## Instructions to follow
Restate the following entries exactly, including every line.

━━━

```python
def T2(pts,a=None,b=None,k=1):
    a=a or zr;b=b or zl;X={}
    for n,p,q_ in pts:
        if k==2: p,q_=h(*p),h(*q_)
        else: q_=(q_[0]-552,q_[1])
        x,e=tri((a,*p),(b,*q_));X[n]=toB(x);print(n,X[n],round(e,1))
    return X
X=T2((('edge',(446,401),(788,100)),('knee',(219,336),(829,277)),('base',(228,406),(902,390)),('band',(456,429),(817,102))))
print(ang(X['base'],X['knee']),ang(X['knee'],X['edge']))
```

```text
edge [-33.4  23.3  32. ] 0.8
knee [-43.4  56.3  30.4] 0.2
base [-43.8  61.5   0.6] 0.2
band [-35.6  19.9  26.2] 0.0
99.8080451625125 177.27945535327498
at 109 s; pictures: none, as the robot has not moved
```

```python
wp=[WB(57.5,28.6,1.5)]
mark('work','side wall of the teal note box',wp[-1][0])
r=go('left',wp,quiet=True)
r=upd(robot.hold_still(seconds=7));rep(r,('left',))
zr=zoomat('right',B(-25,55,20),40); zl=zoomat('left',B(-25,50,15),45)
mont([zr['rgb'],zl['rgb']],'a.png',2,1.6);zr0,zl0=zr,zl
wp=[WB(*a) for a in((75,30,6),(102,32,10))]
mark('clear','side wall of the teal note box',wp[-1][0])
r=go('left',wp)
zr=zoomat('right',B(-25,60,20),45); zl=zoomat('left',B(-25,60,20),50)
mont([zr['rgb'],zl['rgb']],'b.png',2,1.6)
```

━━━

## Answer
```python
def T2(pts,a=None,b=None,k=1):
    a=a or zr;b=b or zl;X={}
    for n,p,q_ in pts:
        if k==2: p,q_=h(*p),h(*q_)
        else: q_=(q_[0]-552,q_[1])
        x,e=tri((a,*p),(b,*q_));X[n]=toB(x);print(n,X[n],round(e,1))
    return X
X=T2((('edge',(446,401),(788,100)),('knee',(219,336),(829,277)),('base',(228,406),(902,390)),('band',(456,429),(817,102))))
print(ang(X['base'],X['knee']),ang(X['knee'],X['edge']))
```

```text
edge [-33.4  23.3  32. ] 0.8
knee [-43.4  56.3  30.4] 0.2
base [-43.8  61.5   0.6] 0.2
band [-35.6  19.9  26.2] 0.0
99.8080451625125 177.27945535327498
at 109 s; pictures: none, as the robot has not moved
```

```python
wp=[WB(57.5,28.6,1.5)]
mark('work','side wall of the teal note box',wp[-1][0])
r=go('left',wp,quiet=True)
r=upd(robot.hold_still(seconds=7));rep(r,('left',))
zr=zoomat('right',B(-25,55,20),40); zl=zoomat('left',B(-25,50,15),45)
mont([zr['rgb'],zl['rgb']],'a.png',2,1.6);zr0,zl0=zr,zl
wp=[WB(*a) for a in((75,30,6),(102,32,10))]
mark('clear','side wall of the teal note box',wp[-1][0])
r=go('left',wp)
zr=zoomat('right',B(-25,60,20),45); zl=zoomat('left',B(-25,60,20),50)
mont([zr['rgb'],zl['rgb']],'b.png',2,1.6)
```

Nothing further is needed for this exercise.